You can use gsettings to access the responsible setting in the dconf registry easily from the command line.

The setting whether to show hidden files (with names starting with .) is located in the schema org.gtk.Settings.FileChooser and called show-hidden.

Allowed values are either true (show hidden files) or false (don't show them).

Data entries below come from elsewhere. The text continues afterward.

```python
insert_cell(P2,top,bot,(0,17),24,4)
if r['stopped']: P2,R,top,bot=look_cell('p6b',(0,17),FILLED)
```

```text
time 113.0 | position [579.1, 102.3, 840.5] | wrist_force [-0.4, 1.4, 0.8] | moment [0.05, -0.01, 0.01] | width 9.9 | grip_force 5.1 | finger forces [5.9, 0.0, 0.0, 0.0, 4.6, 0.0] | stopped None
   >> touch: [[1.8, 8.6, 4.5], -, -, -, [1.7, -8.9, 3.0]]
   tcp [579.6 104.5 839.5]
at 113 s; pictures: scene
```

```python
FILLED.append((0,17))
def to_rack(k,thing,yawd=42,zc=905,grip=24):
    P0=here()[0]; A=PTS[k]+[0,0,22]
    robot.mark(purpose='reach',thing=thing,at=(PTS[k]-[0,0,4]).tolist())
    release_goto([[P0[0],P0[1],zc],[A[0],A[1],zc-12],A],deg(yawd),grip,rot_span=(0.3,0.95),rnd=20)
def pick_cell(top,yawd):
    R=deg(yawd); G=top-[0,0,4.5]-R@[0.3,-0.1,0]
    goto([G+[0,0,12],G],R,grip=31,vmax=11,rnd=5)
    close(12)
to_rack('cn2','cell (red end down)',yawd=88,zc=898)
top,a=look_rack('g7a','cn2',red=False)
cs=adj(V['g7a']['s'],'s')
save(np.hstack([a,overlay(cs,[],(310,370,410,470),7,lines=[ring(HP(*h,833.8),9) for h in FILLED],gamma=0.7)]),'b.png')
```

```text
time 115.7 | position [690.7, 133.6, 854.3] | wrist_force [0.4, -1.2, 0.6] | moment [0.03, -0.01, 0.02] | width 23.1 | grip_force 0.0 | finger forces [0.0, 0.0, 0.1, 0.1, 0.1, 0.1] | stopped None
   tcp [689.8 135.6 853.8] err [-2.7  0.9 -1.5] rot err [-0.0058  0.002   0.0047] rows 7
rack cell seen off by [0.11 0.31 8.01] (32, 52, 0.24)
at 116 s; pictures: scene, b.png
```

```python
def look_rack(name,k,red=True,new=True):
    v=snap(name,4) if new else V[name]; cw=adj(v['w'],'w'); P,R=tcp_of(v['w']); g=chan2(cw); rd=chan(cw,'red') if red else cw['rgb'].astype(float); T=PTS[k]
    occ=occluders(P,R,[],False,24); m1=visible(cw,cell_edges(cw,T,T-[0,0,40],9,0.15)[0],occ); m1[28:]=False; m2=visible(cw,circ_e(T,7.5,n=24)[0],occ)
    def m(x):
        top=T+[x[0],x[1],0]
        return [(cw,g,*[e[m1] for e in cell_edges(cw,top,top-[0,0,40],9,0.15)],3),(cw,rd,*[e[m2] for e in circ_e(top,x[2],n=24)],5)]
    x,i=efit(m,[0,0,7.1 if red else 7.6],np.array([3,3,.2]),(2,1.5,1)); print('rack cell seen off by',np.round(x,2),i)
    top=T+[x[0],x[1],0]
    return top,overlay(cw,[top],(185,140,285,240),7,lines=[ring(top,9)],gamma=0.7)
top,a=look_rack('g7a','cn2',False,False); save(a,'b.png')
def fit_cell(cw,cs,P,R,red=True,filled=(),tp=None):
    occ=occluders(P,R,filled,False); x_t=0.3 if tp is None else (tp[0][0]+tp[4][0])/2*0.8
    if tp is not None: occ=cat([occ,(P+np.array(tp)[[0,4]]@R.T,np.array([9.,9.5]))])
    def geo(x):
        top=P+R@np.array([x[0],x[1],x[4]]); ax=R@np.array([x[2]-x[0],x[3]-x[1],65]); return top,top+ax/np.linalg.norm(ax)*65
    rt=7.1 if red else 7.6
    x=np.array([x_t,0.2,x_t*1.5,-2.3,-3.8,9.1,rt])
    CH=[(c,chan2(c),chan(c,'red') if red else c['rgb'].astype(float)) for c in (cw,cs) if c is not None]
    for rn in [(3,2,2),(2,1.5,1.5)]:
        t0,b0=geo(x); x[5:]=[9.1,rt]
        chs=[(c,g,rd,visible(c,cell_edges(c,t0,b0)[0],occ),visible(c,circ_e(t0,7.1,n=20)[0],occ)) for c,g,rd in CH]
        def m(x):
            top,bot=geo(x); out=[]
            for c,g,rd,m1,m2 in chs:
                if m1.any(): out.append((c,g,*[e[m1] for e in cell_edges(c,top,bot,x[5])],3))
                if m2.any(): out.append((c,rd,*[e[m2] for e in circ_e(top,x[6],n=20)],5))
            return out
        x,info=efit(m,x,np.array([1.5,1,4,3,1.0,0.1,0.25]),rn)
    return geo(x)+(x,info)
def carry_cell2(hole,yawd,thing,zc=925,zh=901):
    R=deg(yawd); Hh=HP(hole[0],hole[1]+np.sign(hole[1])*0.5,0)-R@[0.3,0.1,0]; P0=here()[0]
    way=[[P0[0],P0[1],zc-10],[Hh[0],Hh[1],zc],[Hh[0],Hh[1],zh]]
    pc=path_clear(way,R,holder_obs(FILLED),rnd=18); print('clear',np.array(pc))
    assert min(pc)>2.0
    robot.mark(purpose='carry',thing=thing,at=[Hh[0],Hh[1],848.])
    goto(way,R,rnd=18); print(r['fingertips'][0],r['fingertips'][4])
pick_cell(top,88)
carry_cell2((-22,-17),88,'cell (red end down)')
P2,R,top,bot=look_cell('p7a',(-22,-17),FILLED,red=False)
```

So here are the commands to enable or disable showing the hidden files:

gsettings set org.gtk.Settings.FileChooser show-hidden true
gsettings set org.gtk.Settings.FileChooser show-hidden false

To automatically run this command every x minutes, there are two good resources to learn how to achieve this:

  • Using cron (minimum resolution is 1 minute): help.ubuntu.com: Cron How-to

    Note that cron runs tasks with a very limited set of env variables which do not include DBUS_SESSION_BUS_ADDRESS, but that's needed for gsettings to work. So we have to take care of setting this variable ourselves in the script we run if we need it

    I prepared a script for you (with the help of @JacobVlijm who linked me this answer on Stack Overflow by @Radu Rădeanu) that takes care of this problem and can be run directly by cron:

    #!/bin/bash
    
    # --> Script to disable showing hidden files - to be run as cron job <--
    
    # export DBUS_SESSION_BUS_ADDRESS environment variable
    PID=$(pgrep gnome-session)
    export DBUS_SESSION_BUS_ADDRESS=$(grep -z DBUS_SESSION_BUS_ADDRESS /proc/$PID/environ|cut -d= -f2-)
    
    gsettings set org.gtk.Settings.FileChooser show-hidden false
    
  • Without using cron: How to execute command every 10 seconds (without cron)?

5
  • Ha, you beat me 9 seconds :) Mar 9, 2016 at 9:16
  • Hi Byte, when run from cron, you need to set the DBUS_SESSION_BUS_ADDRESS environment variable to make editing gsettings work. Mar 9, 2016 at 10:09
  • @JacobVlijm Thanks, but I'm not experienced in cron at all. That's why I just linked the how-to site. Would you mind helping me out?
    – Byte Commander
    Mar 9, 2016 at 10:18
  • Absolutely, when running commands from cron, the set of env vars is (very) limited, as I once found trying to run commands from cron. Nice post is this one: stackoverflow.com/a/19666729/1391444 Radu's lines, I always use in scripts when editing gsettings from cron. Mar 9, 2016 at 10:21
  • @JacobVlijm Included the env part. is it correct?
    – Byte Commander
    Mar 9, 2016 at 10:48
5

I will have to check for other releases, but on 14.04 and 15.10, the gsettings command to check visibility of hidden files is:

gsettings get org.gtk.Settings.FileChooser show-hidden
  • To set the value to false (don't show hidden files):

    gsettings set org.gtk.Settings.FileChooser show-hidden false
    
  • or true:

    gsettings set org.gtk.Settings.FileChooser show-hidden true
    

1. A script to (re) set the value then is:

#!/usr/bin/env python3
import subprocess
import sys
import time

interval = int(sys.argv[1])

key = "org.gtk.Settings.FileChooser"
val = "show-hidden"

while True:
    time.sleep(interval)
    subprocess.Popen(["gsettings", "set", key, val, "false"])

To run it:

  • copy the script into an empty file, save it as reset_hidden.py
  • run it by the command:

    python3 /path/to/reset_hidden.py <interval>
    

    where the time- interval is in seconds, e.g.

    python3 /path/to/reset_hidden.py 600
    

Add it to Startup Applications

To add it to Startup Applications: Dash > Startup Applications > Add. Add the command:

python3 /path/to/reset_hidden.py <interval>

2. Run the command from cron

If you prefer running the command from cron instead of a background script, an important environment variable is not set:

DBUS_SESSION_BUS_ADDRESS

editing/setting gsettings from cron only works if you first set the variable.

If you'd like to run it from cron, make cron run the script below:

#!/bin/bash

PID=$(pgrep gnome-session)
export DBUS_SESSION_BUS_ADDRESS=$(grep -z DBUS_SESSION_BUS_ADDRESS /proc/$PID/environ|cut -d= -f2-)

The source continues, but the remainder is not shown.